C’est l’année dernière que le maire socialiste de Rouen (Seine-Maritime) a pris la décision de déboulonner la statue équestre de Napoléon Ier qui trônait depuis plus d’un siècle sur la place de l’Hôtel de ville. Souhaitant installer sur le socle impérial vacant, une œuvre réalisée en hommage à l’avocate féministe Gisèle Halimi, Nicolas Mayer-Rossignol a provoqué malgré lui un vif débat local et national, contraignant sa municipalité à demander l’avis des habitants de cette capitale normande. Le 6 décembre dernier, le résultat n’a pas été à la hauteur de ses espérances.

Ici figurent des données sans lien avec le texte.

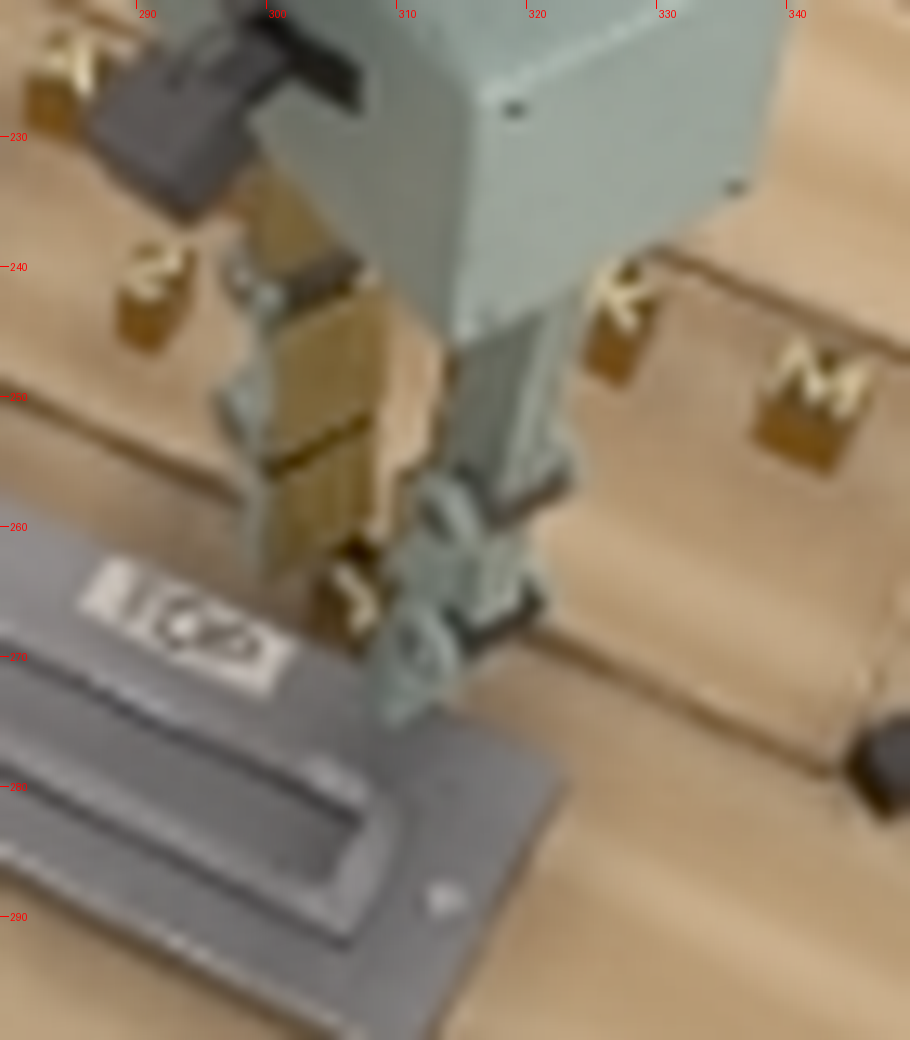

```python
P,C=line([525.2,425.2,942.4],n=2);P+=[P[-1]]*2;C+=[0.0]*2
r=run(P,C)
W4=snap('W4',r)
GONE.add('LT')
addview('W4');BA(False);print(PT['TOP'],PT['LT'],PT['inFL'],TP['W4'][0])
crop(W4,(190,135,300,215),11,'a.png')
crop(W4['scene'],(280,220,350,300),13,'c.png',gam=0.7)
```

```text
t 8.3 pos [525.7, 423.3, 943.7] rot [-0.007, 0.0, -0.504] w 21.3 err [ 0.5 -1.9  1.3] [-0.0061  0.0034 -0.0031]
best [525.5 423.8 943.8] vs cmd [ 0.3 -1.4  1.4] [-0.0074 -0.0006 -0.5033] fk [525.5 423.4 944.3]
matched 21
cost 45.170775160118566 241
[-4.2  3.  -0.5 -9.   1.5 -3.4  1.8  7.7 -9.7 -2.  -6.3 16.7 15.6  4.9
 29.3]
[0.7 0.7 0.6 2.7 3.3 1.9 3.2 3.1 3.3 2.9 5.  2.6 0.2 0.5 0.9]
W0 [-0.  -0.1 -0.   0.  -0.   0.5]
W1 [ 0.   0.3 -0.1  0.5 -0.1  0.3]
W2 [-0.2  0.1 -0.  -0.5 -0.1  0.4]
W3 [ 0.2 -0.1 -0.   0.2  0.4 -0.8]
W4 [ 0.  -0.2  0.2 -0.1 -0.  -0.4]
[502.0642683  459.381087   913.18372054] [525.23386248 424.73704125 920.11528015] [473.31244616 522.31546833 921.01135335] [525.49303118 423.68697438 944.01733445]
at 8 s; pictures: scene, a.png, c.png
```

C’est un symbole de Rouen. Représentant l’empereur Napoléon Ier en train de saluer sur son pur-sang arabe cabré, cette statue équestre réalisée en 1865 par l’artiste-marquis Vital Gabriel Dubray, grâce à une souscription départementale, avait réussi l’exploit d’échapper à une fonte sous l’Occupation allemande. Au-delà du symbole, elle rappelait aux rouennais que l’empire avait été synonyme de prospérité industrielle et le début d’une « ère nouvelle » pour cette ville marquée par ses nombreuses maisons en colombage. Très attachés à leur statue, la décision de Nicolas Mayer-Rossignol de la remplacer par une œuvre représentant l’avocate féministe Gisèle Halimi a suscité une véritable indignation chez ses administrés dont certains y ont vu une remise en cause volontaire de l’histoire de Rouen au nom du « politiquement correct » et du tout « wokisme ». Se défendant de vouloir la « supprimer », l’élu socialiste s’était justifié en expliquant qu’il ne « voyait pas pourquoi les lieux les plus visibles et les plus symboliques tels la place l’Hôtel de ville devaient être réservés (uniquement) à des hommes ». Dans la foulée, afin de calmer les esprits les plus passionnés, il avait prétexté que la statue était en cours de restauration (une fissure ayant été découverte sur une des jambes de l’étalon) tout en se félicitant du débat qu’il avait ouvert.
Bonapartistes et opposition municipale dénoncent une opération idéologique
En pleine commémoration sur le bicentenaire de la mort de l’empereur Napoléon, nostalgiques du Premier empire et bonapartistes avertis avaient crié « haro » sur le maire, rejoint par une opposition républicaine hésitant entre « consternation ou affliction ». Une pétition contre tout déplacement de la statue avait même recueilli plus de 20000 signatures et l’historien Thierry Lentz, n’avait pas hésité à évoquer une tentative de « destruction mémorielle » de la part de la municipalité. « Quoiqu’en disent les autorités locales, il y a dans cette opération une volonté idéologique, entre le rejet d’une histoire que par ailleurs ils connaissent mal et la tentation d’une postmodernité importée des États-Unis. Ils sont sur ce point minoritaires mais, malgré l’abstention massive qui a favorisé leur avènement, peuvent désormais se parer de la légitimité électorale » avait d’ailleurs surenchéri ce spécialiste dans « Valeurs Actuelles ». Acculé par cette polémique devenue nationale, accusant une « récupération par les milieux d’extrême-droite », Nicolas Mayer-Rossignol avait fini par proposer une consultation locale afin que les habitants se prononcent sur la pertinence de sa décision.
4080 personnes âgés de plus de 16 ans ont pris part à cette concertation ouverte sur trois jours. A plus de 68%, ils ont rejeté la proposition du maire. Parmi les questions posées, la plupart n’étant pas en relation avec le sujet principal, 64% des votants se sont aussi prononcés pour l’installation d’une plaque explicative permettant de recontextualiser la statue dans « son contexte historique et politique ». Le maire socialiste a rapidement publié un communiqué peu de temps après la parution des résultats. « Conformément à nos engagements, nous suivrons les avis exprimés par les Rouennaises et les Rouennais (…) sur la statue de Napoléon, son retour sur la place ainsi que des aménagements temporaires le temps de sa restauration » a déclaré Nicolas Mayer-Rossignol, porte-parole d’Anne Hidalgo, maire de Paris et candidate à la prochaine présidentielle, qui n’est désormais pas prêt d’oublier ce Waterloo municipal.